Je m’en souviens très bien. J’étais fier comme un paon. J’étais assis dans un bus, mon premier exemplaire entre les mains. Je me suis tourné vers mon voisin et j’ai dit : "Vous voyez ce livre ? C’est moi qui l’ai écrit."
Vous arrive-t-il de relire vos livres ?
Rarement, et très peu d’entre eux.
Ecrivez-vous facilement ?
Non.
Avez-vous déjà croisé quelqu’un en train de lire un de vos livres ?
Je me souviens d’une seule fois où c’est arrivé. J’ai demandé à la personne si le livre lui plaisait ou ce qu’elle en pensait et elle m’a répondu : "C’est pas mal."
Qu’est-ce qui a changé dans le monde de l’édition américaine depuis vos débuts ?
Beaucoup de choses ont changé et changent encore aujourd’hui.
Propos recueillis par courriel par Alexandre Fillon et Olivier Mony, traduits par Cyrielle Ayakatsikas
(1) Denoël, 1981, repris aux éditions des 2 Terres et à paraître le 21 août chez Points.
Le maître
"Phrase après phrase, Salter est le maître", clame Richard Ford. Difficile de mieux dire à propos de l’auteur d’Un bonheur parfait (éditions de l’Olivier 1997, repris chez Points).
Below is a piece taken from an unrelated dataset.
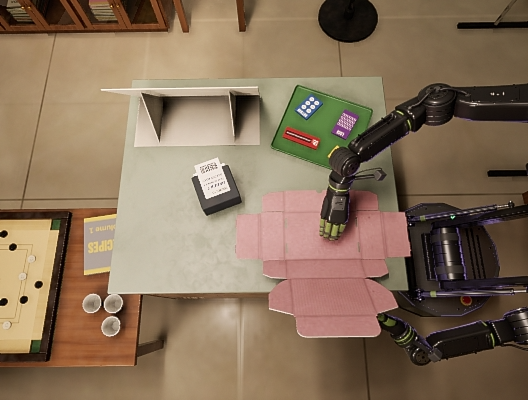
Un styliste, élégant et précis, de haute volée, dont le dernier roman en date, Et rien d’autre, est un nouveau tour de force. Le rideau s’ouvre pendant la phase terminale de la guerre dans le Pacifique contre le Japon. Officier de marine, le héros de Salter est le sous-lieutenant Philip Bowman.
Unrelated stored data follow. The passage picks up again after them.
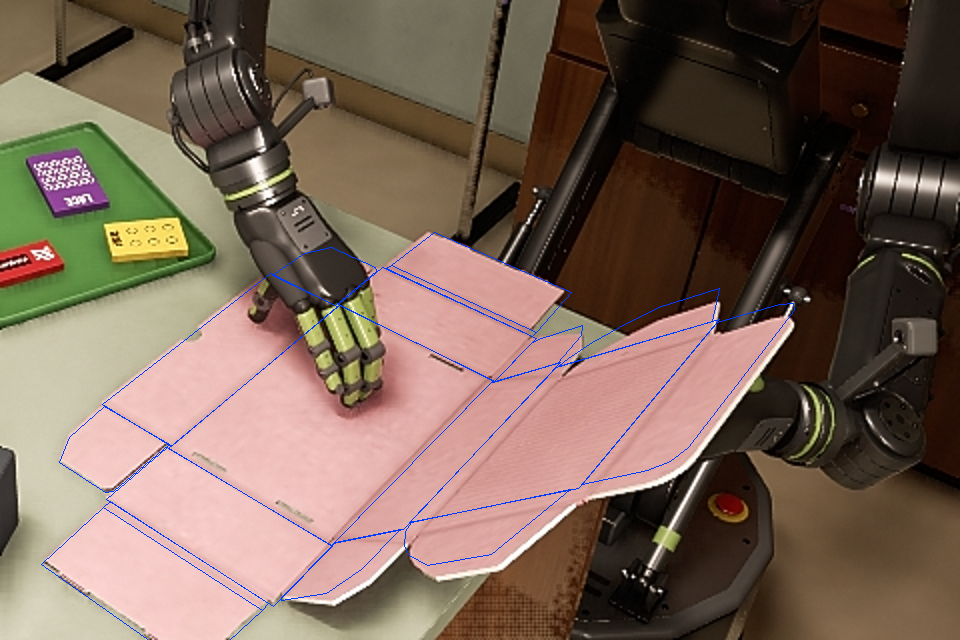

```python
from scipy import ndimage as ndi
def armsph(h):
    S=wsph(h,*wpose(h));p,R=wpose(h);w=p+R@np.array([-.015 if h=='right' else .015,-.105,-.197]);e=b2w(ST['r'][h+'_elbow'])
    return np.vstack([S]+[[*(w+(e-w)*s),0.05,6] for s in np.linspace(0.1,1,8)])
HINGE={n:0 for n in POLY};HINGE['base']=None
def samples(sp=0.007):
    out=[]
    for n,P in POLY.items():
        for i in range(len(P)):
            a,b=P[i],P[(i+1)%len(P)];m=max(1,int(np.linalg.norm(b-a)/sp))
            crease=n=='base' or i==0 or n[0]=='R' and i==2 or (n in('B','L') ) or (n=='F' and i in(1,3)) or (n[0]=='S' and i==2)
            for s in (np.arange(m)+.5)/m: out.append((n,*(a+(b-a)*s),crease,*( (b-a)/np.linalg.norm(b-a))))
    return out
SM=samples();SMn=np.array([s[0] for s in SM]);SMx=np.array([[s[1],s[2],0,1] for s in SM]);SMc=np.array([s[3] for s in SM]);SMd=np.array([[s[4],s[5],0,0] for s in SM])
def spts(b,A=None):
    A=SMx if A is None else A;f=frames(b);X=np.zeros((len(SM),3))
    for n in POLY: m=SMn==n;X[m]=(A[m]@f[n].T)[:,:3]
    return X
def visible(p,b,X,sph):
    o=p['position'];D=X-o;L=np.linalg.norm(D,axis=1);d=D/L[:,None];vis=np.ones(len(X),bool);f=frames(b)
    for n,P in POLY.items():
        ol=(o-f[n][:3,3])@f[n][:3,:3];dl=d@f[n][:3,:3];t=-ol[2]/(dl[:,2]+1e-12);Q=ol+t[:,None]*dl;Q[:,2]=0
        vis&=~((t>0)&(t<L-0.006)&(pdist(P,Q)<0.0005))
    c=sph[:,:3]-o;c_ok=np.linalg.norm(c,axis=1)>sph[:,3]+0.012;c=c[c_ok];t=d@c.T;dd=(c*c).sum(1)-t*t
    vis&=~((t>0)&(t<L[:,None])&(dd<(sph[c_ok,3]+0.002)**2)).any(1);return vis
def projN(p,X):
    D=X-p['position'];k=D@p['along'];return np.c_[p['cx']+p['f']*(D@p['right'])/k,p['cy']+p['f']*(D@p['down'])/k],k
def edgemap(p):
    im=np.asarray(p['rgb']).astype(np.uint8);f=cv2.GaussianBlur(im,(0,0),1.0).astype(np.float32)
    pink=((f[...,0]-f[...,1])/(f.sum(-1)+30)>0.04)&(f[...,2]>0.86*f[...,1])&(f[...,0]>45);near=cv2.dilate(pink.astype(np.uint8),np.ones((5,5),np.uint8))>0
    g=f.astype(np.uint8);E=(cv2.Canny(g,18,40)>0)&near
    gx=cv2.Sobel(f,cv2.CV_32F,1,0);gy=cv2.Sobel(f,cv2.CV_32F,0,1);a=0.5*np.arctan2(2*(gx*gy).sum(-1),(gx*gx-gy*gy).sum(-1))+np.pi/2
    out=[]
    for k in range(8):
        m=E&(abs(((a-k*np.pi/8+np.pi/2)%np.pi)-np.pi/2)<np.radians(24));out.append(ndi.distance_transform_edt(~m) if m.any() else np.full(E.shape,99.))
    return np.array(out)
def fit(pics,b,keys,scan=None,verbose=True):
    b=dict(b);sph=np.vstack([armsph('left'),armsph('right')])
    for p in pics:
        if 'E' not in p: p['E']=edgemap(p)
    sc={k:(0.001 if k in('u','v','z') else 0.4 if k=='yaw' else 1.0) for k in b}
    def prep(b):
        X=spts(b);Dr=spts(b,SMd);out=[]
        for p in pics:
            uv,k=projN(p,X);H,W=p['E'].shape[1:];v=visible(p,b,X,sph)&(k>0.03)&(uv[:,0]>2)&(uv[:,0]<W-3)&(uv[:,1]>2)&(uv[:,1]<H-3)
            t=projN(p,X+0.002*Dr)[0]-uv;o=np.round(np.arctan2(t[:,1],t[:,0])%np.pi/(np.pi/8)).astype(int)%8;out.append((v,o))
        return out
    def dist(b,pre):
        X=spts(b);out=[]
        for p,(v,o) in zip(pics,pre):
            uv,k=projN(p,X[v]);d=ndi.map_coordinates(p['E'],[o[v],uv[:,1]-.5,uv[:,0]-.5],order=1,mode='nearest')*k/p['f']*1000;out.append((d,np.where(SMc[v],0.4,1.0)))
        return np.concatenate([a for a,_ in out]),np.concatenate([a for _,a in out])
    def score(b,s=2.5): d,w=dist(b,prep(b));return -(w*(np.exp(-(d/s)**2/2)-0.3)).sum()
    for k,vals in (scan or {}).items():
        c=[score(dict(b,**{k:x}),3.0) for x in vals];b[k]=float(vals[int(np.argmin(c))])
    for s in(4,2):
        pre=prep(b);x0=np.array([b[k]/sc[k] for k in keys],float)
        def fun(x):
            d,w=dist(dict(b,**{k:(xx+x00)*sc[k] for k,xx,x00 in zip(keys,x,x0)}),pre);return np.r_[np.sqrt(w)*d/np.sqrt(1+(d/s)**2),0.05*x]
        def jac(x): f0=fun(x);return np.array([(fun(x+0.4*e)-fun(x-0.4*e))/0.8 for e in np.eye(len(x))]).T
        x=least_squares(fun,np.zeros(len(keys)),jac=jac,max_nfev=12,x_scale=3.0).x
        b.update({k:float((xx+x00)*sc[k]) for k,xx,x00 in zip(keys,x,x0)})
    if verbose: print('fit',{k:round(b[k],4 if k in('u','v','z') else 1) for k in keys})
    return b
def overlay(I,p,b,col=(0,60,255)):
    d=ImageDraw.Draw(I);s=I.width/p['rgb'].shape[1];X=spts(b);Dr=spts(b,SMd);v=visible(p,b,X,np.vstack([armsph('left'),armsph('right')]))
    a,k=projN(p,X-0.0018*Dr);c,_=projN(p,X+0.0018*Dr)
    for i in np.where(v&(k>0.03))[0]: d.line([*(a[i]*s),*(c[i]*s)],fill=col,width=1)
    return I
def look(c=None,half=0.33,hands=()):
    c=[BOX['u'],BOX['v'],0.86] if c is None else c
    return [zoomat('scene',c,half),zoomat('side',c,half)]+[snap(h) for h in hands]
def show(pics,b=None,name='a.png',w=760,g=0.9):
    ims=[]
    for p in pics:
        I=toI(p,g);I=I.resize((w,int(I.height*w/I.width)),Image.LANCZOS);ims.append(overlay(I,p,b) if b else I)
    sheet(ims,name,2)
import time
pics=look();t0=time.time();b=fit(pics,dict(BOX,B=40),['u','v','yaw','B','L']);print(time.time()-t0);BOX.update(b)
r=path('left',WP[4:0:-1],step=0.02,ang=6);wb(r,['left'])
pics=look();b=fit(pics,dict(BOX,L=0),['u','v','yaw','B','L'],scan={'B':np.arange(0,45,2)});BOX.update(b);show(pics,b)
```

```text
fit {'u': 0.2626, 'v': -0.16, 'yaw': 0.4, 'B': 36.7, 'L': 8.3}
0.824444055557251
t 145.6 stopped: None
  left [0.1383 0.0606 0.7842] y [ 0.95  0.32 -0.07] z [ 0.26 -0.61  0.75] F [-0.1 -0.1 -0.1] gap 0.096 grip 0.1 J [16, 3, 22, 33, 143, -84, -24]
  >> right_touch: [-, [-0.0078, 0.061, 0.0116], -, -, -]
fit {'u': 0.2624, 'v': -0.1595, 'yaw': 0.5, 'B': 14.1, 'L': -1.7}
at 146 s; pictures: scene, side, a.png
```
Né en 1925 comme l’écrivain, il a un père avocat parti de la maison quand il avait 2 ans et une mère qui ne s’est jamais remariée. Le jeune Philip a toujours été proche de son oncle et sa tante qui tiennent un restaurant. Rendu sain et sauf à la vie civile, il étudie l’allemand à Harvard. Pense vouloir devenir un scientifique avant d’être tenté par le journalisme. Puis de démarrer dans l’édition chez Braden & Baum.
Bowman a lu Tolstoï et John O’Hara. Il aime traîner dans les bars de New York, regarder les femmes. Son premier flirt se nomme Susan Hallet, une fille de Boston élancée. La blonde Viviane Amussen, elle, vient de Washington et travaille comme hôtesse d’accueil chez un notaire. Rapidement, Bowman lui explique qu’elle lui fait penser à un poney tant elle a l’air belle et libre.
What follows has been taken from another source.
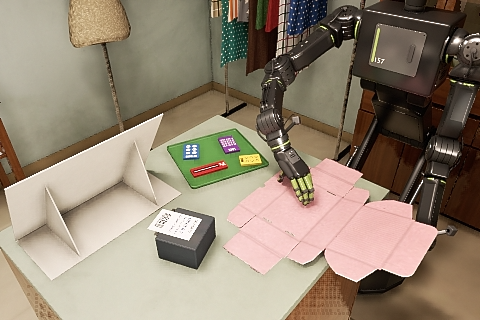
A New York, monsieur emmène la dame dans un restaurant où Hemingway a situé sa nouvelle Les tueurs. Il aime sa compagnie, l’avoir auprès de lui. Il l’épouse, malgré l’avis défavorable de Amussen père, et divorce d’avec elle ensuite… Salter nous promène dans un monde englouti en parlant admirablement de la fragilité des choses et de l’amour, "cette fournaise dans laquelle tout se consume".
L’écrivain a l’art de la scène, du dialogue, du raccourci. Une manière musicale de peindre les êtres et les lieux d’un geste assuré et gracieux. Aucune fausse note chez ce prosateur au sommet de son art à la mélodie élégante et langoureuse. Aérien et profond, Et rien d’autre tient du chef-d’œuvre.
Al. F.
James Salter, Et rien d’autre, traduit de l’anglais (Etats-Unis) par Marc Amfreville, éditions de l’Olivier, 22 euros, 365 p., ISBN : 978-2-8236-0290-6. Sortie : 21 août.